B- os elementos da AREC livre de doravante criam um novo movimento politico militar designado Forças de Libertação do Estado de Cabinda-Posição Militar em sigla FLEC/PM que será automática membro de Nkoto Likanda o Órgão Supremo das FLECS, as Forças novas são habilitados de trabalhar com outros movimentos cabindeses quem têm a maturidade dos quais compartilham os mesmos valores e visões para a liberação efetiva do territorio de Cabinda.
C- o líder o Sr. HENRIQUES NZITA TIAGO foi designado presidente de honra do novo movimento politico militar.
E- para dar um impulso forte à nova estrutura, os participantes ao Congresso de Ottawa tiveram a dotar esta estrutura de um Porta-Voz que terá para fila de Secretário Geral.
F- Depós consulta dos participantes ao Congresso de Ottawa, que tiveram a votar ao boletim secreto, por unanimidade os conferencistas elegeram naturalmente na sua qualidade de homem orquestra de Cabinda, o Sr. Rodrigues MINGAS, como 1° Porta-voz do novo Movimento das Forças Novas Cabindesas FLEC/PM.

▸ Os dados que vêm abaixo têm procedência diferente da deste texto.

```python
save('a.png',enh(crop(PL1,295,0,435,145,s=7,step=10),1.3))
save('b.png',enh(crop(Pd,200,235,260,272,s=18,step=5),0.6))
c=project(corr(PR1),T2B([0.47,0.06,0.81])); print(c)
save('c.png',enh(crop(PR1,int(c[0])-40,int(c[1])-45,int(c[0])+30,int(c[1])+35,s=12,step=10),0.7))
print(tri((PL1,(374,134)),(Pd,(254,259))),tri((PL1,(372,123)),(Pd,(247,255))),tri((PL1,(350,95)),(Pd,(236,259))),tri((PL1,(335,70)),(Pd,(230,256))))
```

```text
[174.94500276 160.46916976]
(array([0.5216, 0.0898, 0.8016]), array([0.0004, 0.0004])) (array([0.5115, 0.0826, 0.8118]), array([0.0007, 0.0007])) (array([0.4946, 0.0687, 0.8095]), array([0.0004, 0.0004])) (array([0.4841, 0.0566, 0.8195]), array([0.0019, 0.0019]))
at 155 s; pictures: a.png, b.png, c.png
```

G- a AREC decide trazer apoio sem reserva por todos os meios necessários para a continuidade das operações militares enquanto o povo de Cabinda continuar ser vítima dos ataques por parte das Forças Exércitos Angolanos (FAA), e de pôr a disposição da nova estrutura toda sua avaliação para a continuação das investigações das soluções nobres e dignas adaptadas à realidade do momento sobre o espinhoso problema de Cabinda.

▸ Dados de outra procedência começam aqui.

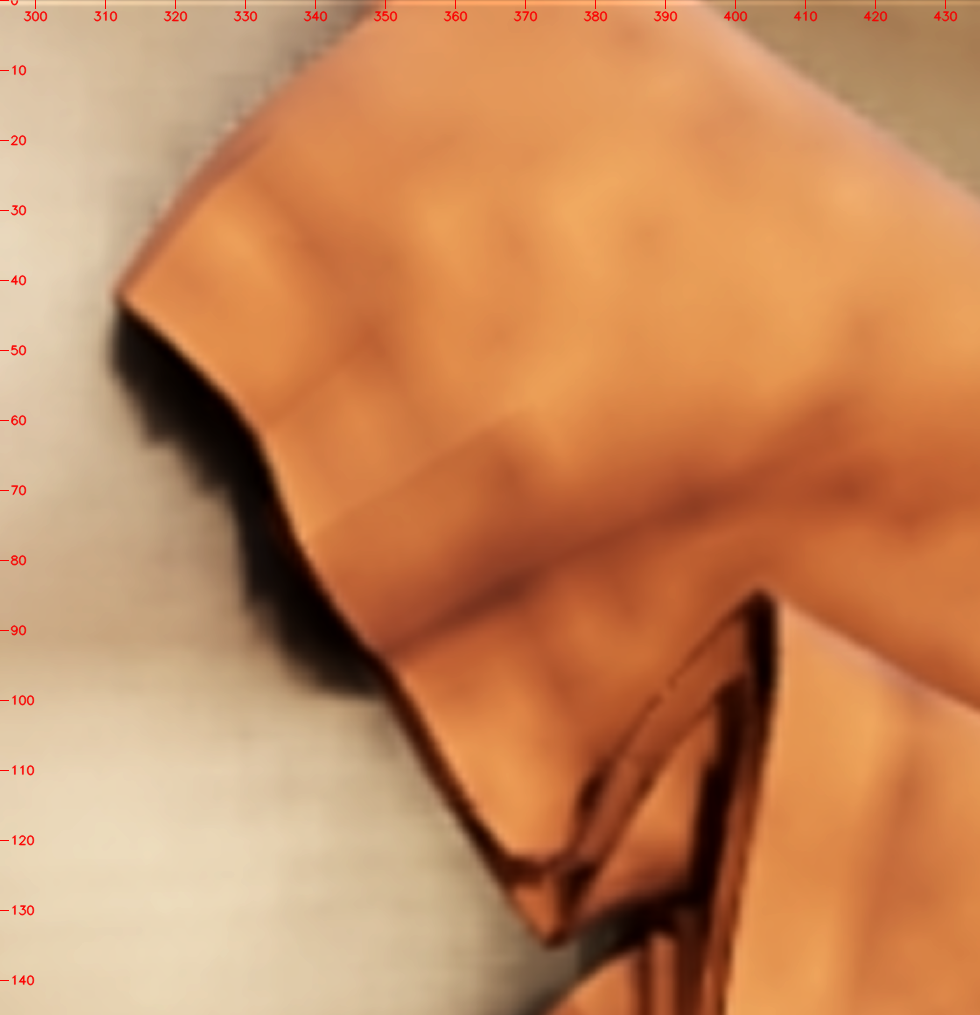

H- a AREC subscreve isto; cada vez que o MPLA golpear pelas armas, responderemos sempre pelas armas porque a realidade de agressão inimiga e as condições sobre o terreno impõem-nos um direito de legítima defesa, e que não tem nenhuma base dobra nos países transfronteiriços, atraímos a atenção da comunidade' internacional sobre o cerco e a participação dos elementos estrangeiros na caça ao homem Cabindês nos dois Congos sobretudo muito ativamente na RDC e da gravidade das exações que podem gerar este tipo de operações nos campos de refugiados Cabindêses abandonados pelo ACNUR nàs exações cometidas pelos Mercenàrios Angolanos e dos seus parceiros no crime e associados.

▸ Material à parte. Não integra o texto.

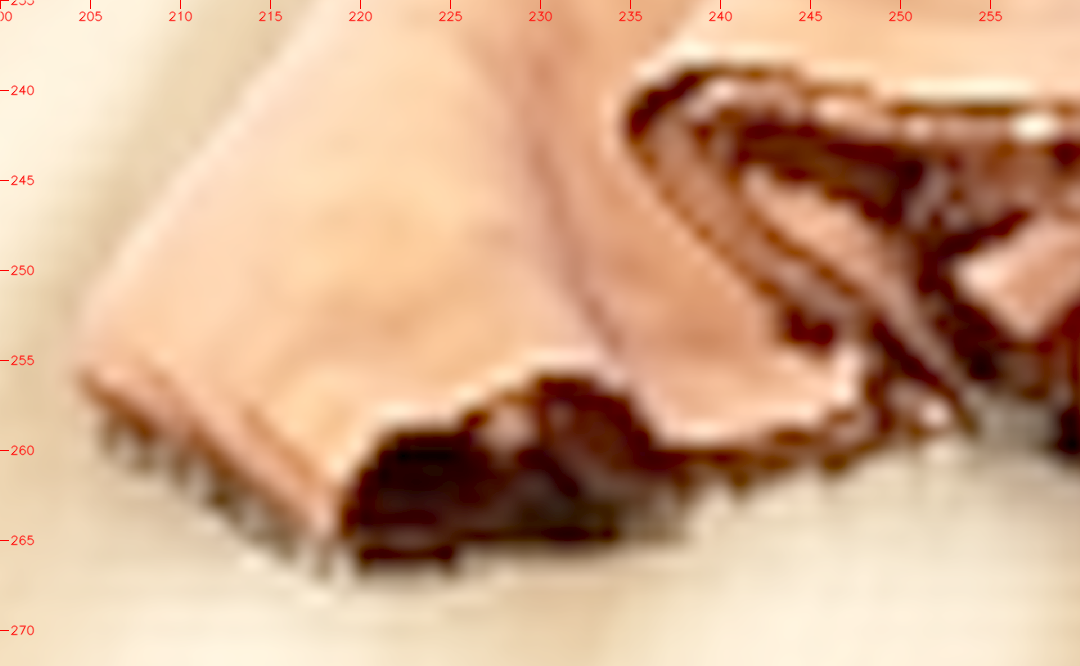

I- a AREC porá a disposição do novo Movimento as Forças Novas Cabindesas toda sua estratégia politicomilitar e diplomática para o reforço e a organização da gestão do novo movimento em harmonia com as regras de jogos que serão adoptadas e postas sobre pés aquando o novo Movimento vai tomar pose e as instâncias que haverá.
J- a AREC toma com reserva, a ideia da uma reunião inter-cabindesa que não considera muita clara, tendo em conta a confusão e preparatória desta reunião e a posição ambígua dos principais animadores que vivem perto do inimigo, sabemos et temos a experiência que o diabólico MPLA poderá recuperar os resultados de tal reunião para abortar como sempre o destino do povo de Cabinda. A AREC seria antes favorável à uma verdadeira transformação das Forças Vivas Cabindesas num verdadeiro movimento indépendêntista moderno, rejuvenesce, com estruturas sólidas na sua gestão financeira (E.P.E.F. - Espaço Pacífico Económico Forte), político, militar e diplomático moderno com quadros competentes (sem nenhuma distinção de pólo Oeste- Leste-Sul-Norte) todos os domínios, uma organização adaptada às exigências do século XXI e as mutações geopolíticas mundiais, um controlo permanente de todas as organizações cabindesas existentes e das suas documentações para orientar melhor os Cabindeses em qualquer objectividade. Cabinda não tem necessidade de mesa redonda entra Cabindeses, mas antes sentar-se face à face com responsaveis angolanos para discutir de paz e os meios para chegar.